Ginnane J considered that a failure to mention relevant considerations as above does not necessarily mean the Member has failed to have regard to them; such a finding must be made by reference to the Member’s reasons as a whole within the particular context of the case.

However, upon analysis of the Member’s reasoning, Ginnane J was unable to infer that the Member had regard to the relevant considerations under section 538 of the RT Act.

The Member had considered the factual question of the intimidation and threats under section 549(2) but then subsequently failed to make other considerations required under section 538.

On this basis it was held that the Member had made a material error of law requiring the VCAT order to be set aside.

Natural Justice

Under section 102 of the Victorian Civil and Administrative Tribunal Act 1998 (Vic) (VCAT Act), the Member was required to allow the Subtenant a ‘reasonable opportunity to call or give evidence, to examine, cross-examine or re-examine witnesses, and to make submissions to [VCAT].’

Before delivering his decision at trial, the Member confirmed that the parties had provided all evidence they thought was relevant and stated that he ‘will not engage in any further discussion on the nature of this case’. When the Subtenant sought to raise an issue at this point in relation to the allegations of aggressive behaviour against him, the Member stated that he was ‘not going to take any discussion of that sort’.

It was noted by Ginnane J that members of VCAT do not possess the same breadth of time to consider Residential Tenancy matters that judges do; however, His Honour held that insufficient time does not eradicate a party’s entitlement to natural justice.

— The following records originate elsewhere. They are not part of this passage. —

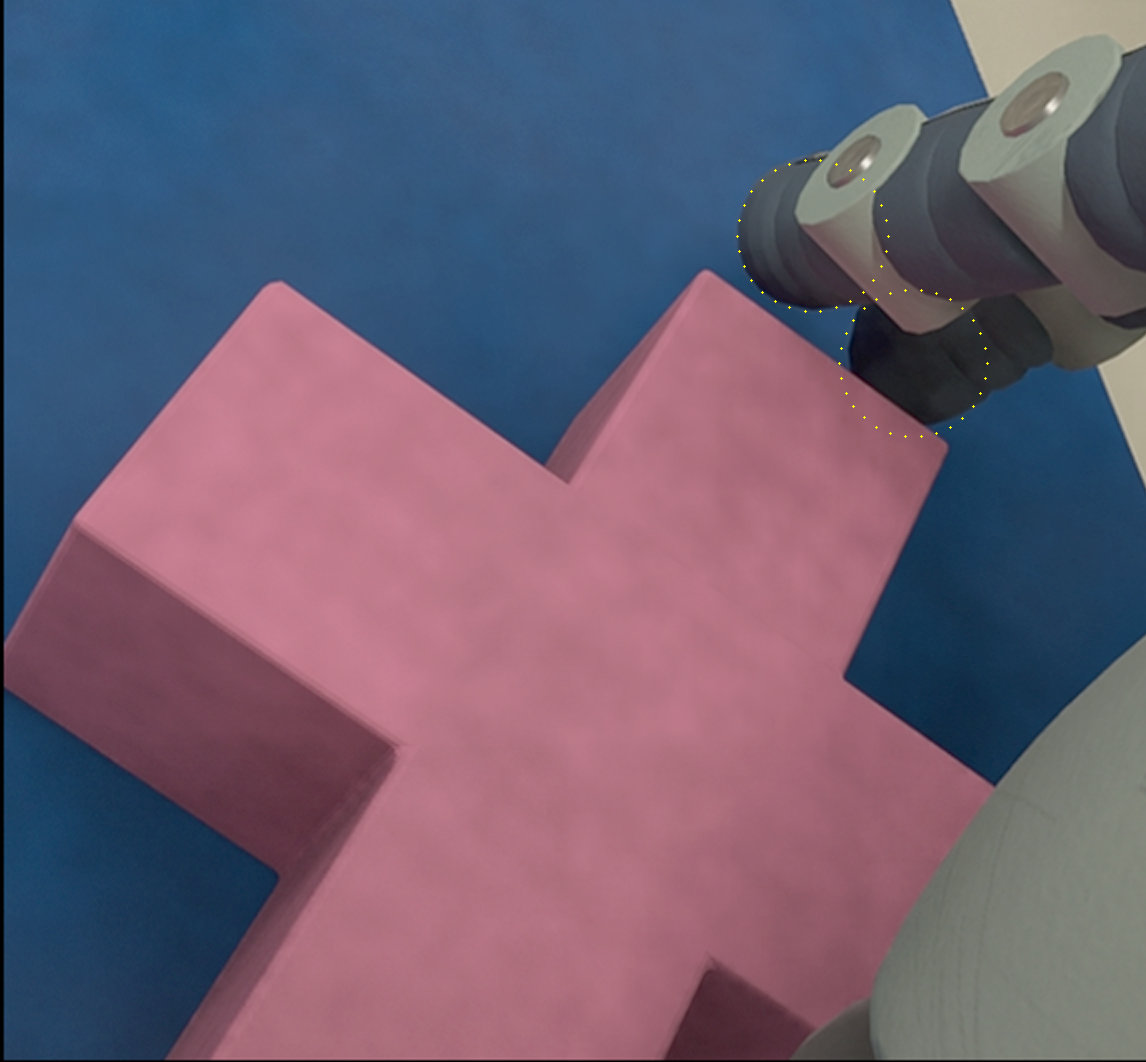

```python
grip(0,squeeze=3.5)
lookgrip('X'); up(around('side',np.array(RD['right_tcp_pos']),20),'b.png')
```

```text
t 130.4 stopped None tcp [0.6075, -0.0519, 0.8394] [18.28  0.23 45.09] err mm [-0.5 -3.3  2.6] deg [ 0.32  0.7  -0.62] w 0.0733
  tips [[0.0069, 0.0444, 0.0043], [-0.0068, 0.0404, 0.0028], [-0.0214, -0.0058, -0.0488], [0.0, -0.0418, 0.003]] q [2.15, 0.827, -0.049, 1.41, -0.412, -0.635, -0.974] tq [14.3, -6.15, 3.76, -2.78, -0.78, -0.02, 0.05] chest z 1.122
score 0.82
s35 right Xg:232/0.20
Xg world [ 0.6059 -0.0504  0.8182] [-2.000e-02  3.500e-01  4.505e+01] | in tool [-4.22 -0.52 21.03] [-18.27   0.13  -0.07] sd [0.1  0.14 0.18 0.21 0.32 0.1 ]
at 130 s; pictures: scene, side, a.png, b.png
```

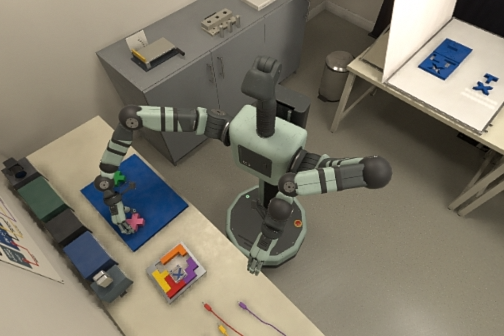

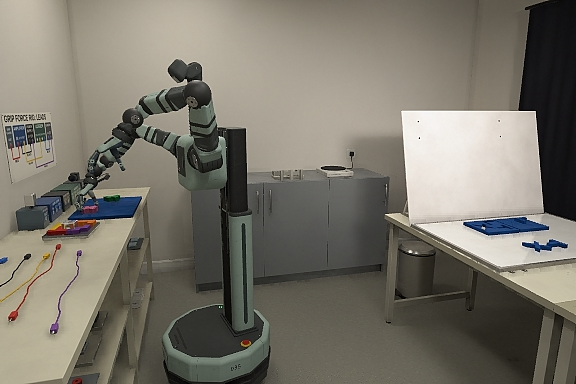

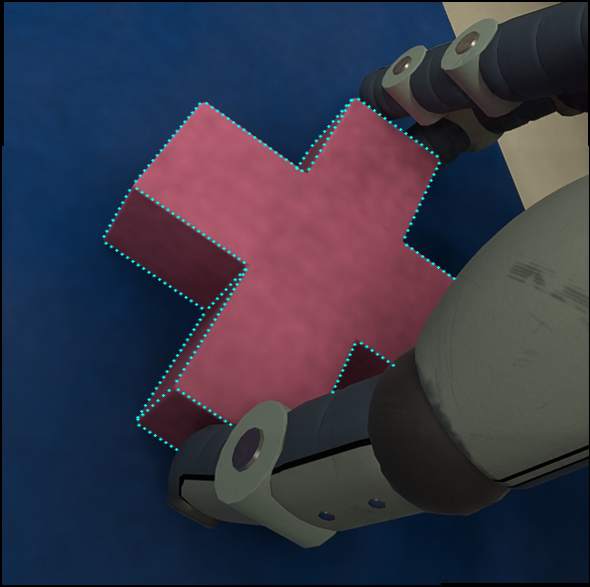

It was also held that, in the particular circumstances of the case, the Member should have informed the Subtenant of his right to cross-examine witnesses whose evidence was adverse to him. The Subtenant was self-represented at trial and gave only brief evidence in chief. Ginnane J considered that because the case was brought under the emergency provisions of the Omnibus Act and concerned serious allegations against the Subtenant, some cross-examination should have been permitted.

It was acknowledged that ‘permitting cross-examination will lengthen the proceeding and may restrict the Member’s ability to hear other cases…but, if that is the result, it is a result required by law’ ). On this basis, the Subtenant’s appeal was allowed and the orders for termination and possession previously granted by VCAT were overturned.

Take aways

Although the Omnibus Act provides extensive protections for residential tenants during the COVID-19 crisis, there are exceptions to these protections.

Landlords should be aware of their entitlement to apply for termination and possession orders where their tenant has engaged in any of the conduct listed under section 549(2) of the RT Act. Likewise, tenants should be aware that the temporary protections granted to them by virtue of the Omnibus Act are not unassailable.

This case demonstrates that even in the context of COVID-19 emergency measures, where the time and resources of VCAT are often insufficient, strict adherence to both the law and the tenets of natural justice are required. Landlords and tenants alike should have reference to the foregoing decision if considering bringing an application for eviction.